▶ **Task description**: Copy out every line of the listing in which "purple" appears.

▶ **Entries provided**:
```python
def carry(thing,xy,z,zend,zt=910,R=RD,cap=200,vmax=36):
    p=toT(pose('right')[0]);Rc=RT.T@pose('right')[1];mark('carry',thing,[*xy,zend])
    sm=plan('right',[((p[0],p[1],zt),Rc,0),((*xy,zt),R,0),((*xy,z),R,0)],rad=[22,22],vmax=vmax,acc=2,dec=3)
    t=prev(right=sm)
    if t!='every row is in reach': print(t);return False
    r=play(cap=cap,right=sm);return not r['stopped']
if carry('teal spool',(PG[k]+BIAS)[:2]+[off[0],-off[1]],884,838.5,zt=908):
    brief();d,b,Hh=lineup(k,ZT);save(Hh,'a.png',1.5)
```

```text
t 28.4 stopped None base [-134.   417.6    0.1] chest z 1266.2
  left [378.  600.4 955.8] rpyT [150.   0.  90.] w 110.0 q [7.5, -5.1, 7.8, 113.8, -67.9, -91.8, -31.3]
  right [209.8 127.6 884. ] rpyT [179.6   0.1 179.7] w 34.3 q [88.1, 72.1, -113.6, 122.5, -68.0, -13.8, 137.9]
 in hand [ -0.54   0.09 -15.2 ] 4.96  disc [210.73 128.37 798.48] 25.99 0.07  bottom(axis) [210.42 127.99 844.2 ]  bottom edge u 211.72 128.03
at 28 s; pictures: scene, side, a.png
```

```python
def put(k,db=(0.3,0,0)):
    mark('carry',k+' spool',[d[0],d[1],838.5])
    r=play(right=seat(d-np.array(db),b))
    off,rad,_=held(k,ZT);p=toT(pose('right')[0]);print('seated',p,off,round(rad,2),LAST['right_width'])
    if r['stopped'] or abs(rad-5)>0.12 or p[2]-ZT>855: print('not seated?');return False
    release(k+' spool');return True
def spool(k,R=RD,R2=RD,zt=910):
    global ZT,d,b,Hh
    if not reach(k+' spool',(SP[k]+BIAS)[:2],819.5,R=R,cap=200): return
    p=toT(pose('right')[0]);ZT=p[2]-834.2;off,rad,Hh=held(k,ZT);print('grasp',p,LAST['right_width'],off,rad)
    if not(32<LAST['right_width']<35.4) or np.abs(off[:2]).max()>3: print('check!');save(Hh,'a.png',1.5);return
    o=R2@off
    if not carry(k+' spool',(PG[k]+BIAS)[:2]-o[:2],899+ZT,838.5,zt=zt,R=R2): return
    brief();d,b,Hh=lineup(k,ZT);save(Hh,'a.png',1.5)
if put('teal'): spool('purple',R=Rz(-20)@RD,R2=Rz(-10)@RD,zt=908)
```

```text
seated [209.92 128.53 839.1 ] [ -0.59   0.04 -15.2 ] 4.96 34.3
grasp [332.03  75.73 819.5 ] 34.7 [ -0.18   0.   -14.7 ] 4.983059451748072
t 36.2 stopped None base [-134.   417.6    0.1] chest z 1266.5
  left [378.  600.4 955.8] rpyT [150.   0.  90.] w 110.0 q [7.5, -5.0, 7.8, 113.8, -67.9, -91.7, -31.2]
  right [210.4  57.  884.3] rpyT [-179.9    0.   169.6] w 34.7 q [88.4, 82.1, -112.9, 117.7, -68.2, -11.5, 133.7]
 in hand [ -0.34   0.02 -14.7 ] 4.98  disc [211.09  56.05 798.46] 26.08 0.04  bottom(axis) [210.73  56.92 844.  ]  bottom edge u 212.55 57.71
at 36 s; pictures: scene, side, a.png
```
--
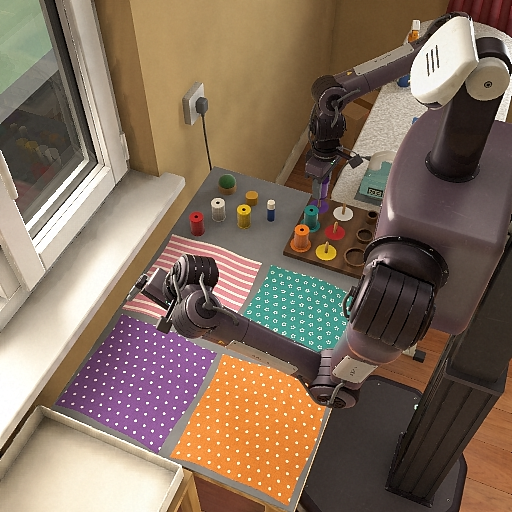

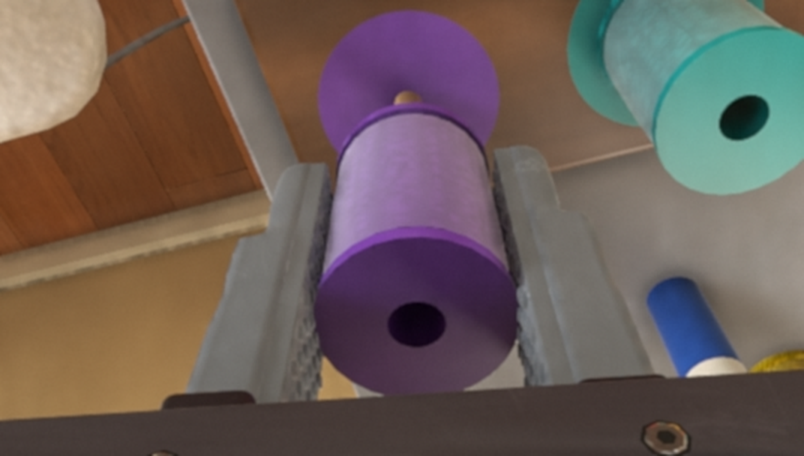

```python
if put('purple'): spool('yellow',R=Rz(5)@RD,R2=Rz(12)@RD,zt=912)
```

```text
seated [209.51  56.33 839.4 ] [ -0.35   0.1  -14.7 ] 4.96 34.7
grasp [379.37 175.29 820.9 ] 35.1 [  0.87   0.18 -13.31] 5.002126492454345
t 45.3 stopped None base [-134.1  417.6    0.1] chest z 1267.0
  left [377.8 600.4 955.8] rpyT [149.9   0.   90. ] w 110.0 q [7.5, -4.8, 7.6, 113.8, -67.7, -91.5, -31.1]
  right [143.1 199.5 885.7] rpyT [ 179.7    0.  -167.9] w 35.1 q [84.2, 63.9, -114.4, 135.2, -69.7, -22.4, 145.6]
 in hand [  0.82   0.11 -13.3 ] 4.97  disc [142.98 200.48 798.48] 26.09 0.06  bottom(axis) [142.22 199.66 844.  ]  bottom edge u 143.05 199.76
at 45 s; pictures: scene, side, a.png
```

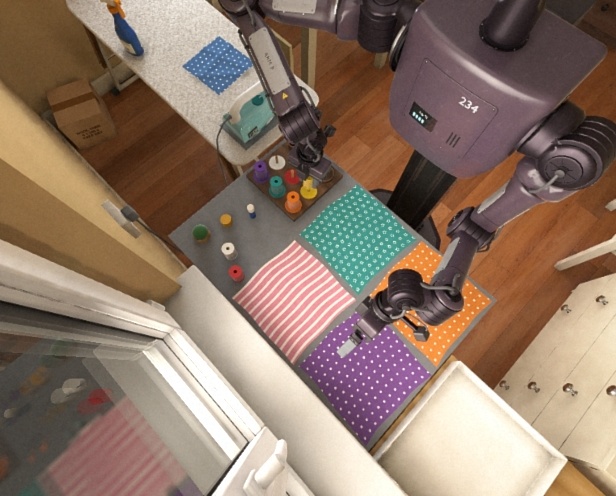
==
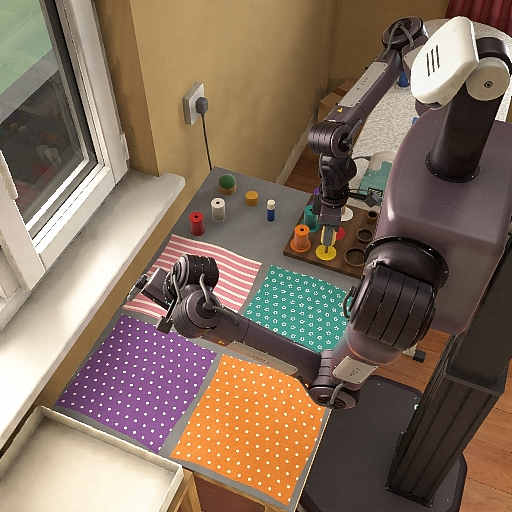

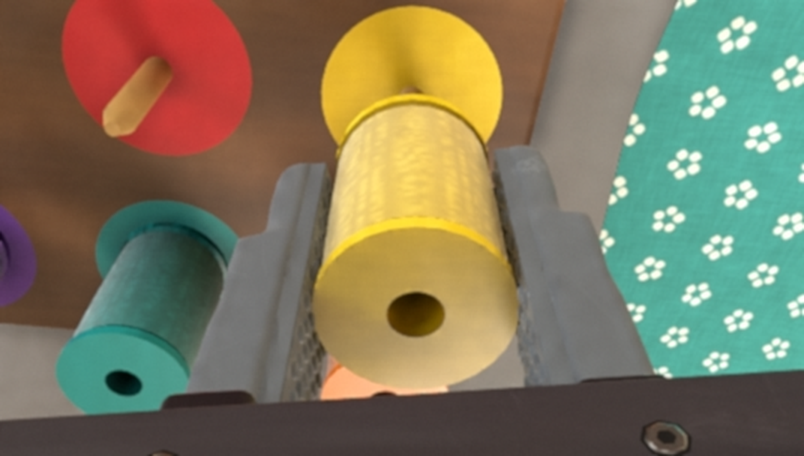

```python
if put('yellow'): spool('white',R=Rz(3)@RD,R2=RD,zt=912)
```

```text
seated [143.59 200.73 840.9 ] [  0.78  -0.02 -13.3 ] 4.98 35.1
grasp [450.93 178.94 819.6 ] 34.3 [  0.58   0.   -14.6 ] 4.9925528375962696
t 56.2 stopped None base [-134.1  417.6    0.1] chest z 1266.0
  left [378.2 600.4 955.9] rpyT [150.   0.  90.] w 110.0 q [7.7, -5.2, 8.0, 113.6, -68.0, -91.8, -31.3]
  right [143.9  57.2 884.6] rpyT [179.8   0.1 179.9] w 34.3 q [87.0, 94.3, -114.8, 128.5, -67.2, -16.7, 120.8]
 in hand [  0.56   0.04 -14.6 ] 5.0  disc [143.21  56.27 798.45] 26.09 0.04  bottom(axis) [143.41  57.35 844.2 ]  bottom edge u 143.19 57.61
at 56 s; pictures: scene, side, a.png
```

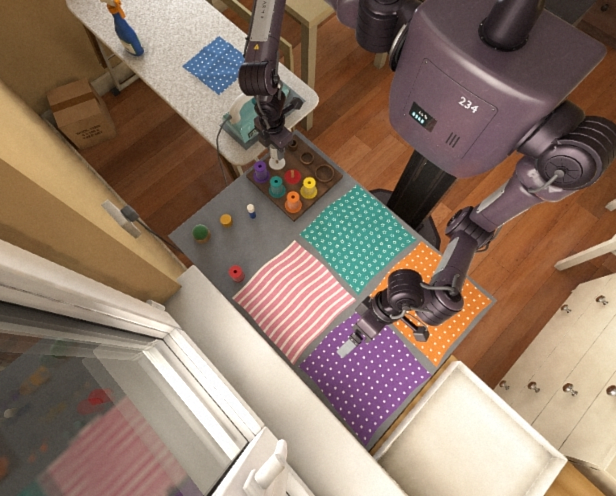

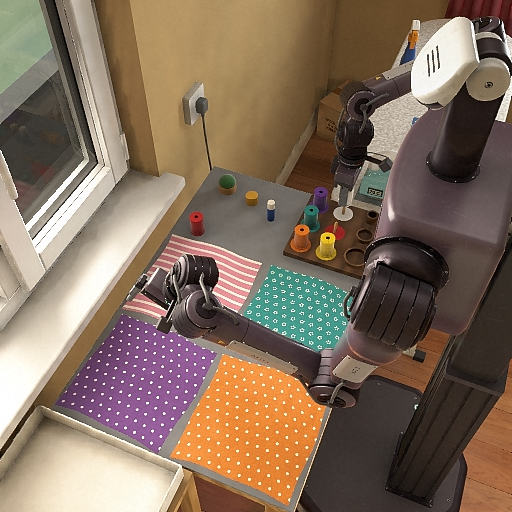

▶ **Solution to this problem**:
if put('teal'): spool('purple',R=Rz(-20)@RD,R2=Rz(-10)@RD,zt=908)
if put('purple'): spool('yellow',R=Rz(5)@RD,R2=Rz(12)@RD,zt=912)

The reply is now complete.